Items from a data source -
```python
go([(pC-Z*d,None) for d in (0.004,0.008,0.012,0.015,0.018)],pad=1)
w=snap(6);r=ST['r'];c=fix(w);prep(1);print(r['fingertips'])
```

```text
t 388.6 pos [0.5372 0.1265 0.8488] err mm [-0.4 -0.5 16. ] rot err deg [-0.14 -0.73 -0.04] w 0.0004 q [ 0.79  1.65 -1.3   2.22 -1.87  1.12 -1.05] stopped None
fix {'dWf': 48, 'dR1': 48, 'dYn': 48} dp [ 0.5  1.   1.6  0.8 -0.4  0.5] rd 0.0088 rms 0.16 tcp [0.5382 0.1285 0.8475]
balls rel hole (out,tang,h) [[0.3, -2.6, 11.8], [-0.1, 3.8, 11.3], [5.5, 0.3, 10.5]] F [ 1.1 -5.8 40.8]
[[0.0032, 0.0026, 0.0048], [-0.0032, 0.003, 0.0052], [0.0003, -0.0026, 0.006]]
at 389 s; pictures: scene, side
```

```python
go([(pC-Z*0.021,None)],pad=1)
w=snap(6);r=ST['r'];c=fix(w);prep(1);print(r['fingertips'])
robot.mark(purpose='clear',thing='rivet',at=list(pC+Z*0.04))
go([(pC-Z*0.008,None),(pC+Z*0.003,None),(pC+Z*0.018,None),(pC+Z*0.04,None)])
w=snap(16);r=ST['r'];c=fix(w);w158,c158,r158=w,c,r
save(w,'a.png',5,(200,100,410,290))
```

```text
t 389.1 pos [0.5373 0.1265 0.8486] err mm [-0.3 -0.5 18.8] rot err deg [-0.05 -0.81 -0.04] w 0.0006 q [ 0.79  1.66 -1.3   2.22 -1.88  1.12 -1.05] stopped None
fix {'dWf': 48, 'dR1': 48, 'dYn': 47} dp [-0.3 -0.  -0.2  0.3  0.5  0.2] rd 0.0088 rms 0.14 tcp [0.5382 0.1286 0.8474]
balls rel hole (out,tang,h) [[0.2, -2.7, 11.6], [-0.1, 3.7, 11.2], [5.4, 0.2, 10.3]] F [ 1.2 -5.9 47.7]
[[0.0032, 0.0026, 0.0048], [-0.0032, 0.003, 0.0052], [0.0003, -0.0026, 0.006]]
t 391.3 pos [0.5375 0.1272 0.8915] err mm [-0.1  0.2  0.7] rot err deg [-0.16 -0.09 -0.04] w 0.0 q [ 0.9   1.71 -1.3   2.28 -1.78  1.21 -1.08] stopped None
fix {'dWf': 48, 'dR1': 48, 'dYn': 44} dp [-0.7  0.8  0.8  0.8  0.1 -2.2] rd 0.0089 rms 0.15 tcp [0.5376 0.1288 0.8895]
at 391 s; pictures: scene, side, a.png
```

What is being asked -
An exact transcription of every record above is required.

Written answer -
```python
go([(pC-Z*d,None) for d in (0.004,0.008,0.012,0.015,0.018)],pad=1)
w=snap(6);r=ST['r'];c=fix(w);prep(1);print(r['fingertips'])
```

```text
t 388.6 pos [0.5372 0.1265 0.8488] err mm [-0.4 -0.5 16. ] rot err deg [-0.14 -0.73 -0.04] w 0.0004 q [ 0.79  1.65 -1.3   2.22 -1.87  1.12 -1.05] stopped None
fix {'dWf': 48, 'dR1': 48, 'dYn': 48} dp [ 0.5  1.   1.6  0.8 -0.4  0.5] rd 0.0088 rms 0.16 tcp [0.5382 0.1285 0.8475]
balls rel hole (out,tang,h) [[0.3, -2.6, 11.8], [-0.1, 3.8, 11.3], [5.5, 0.3, 10.5]] F [ 1.1 -5.8 40.8]
[[0.0032, 0.0026, 0.0048], [-0.0032, 0.003, 0.0052], [0.0003, -0.0026, 0.006]]
at 389 s; pictures: scene, side
```

```python
go([(pC-Z*0.021,None)],pad=1)
w=snap(6);r=ST['r'];c=fix(w);prep(1);print(r['fingertips'])
robot.mark(purpose='clear',thing='rivet',at=list(pC+Z*0.04))
go([(pC-Z*0.008,None),(pC+Z*0.003,None),(pC+Z*0.018,None),(pC+Z*0.04,None)])
w=snap(16);r=ST['r'];c=fix(w);w158,c158,r158=w,c,r
save(w,'a.png',5,(200,100,410,290))
```

```text
t 389.1 pos [0.5373 0.1265 0.8486] err mm [-0.3 -0.5 18.8] rot err deg [-0.05 -0.81 -0.04] w 0.0006 q [ 0.79  1.66 -1.3   2.22 -1.88  1.12 -1.05] stopped None
fix {'dWf': 48, 'dR1': 48, 'dYn': 47} dp [-0.3 -0.  -0.2  0.3  0.5  0.2] rd 0.0088 rms 0.14 tcp [0.5382 0.1286 0.8474]
balls rel hole (out,tang,h) [[0.2, -2.7, 11.6], [-0.1, 3.7, 11.2], [5.4, 0.2, 10.3]] F [ 1.2 -5.9 47.7]
[[0.0032, 0.0026, 0.0048], [-0.0032, 0.003, 0.0052], [0.0003, -0.0026, 0.006]]
t 391.3 pos [0.5375 0.1272 0.8915] err mm [-0.1  0.2  0.7] rot err deg [-0.16 -0.09 -0.04] w 0.0 q [ 0.9   1.71 -1.3   2.28 -1.78  1.21 -1.08] stopped None
fix {'dWf': 48, 'dR1': 48, 'dYn': 44} dp [-0.7  0.8  0.8  0.8  0.1 -2.2] rd 0.0089 rms 0.15 tcp [0.5376 0.1288 0.8895]
at 391 s; pictures: scene, side, a.png
```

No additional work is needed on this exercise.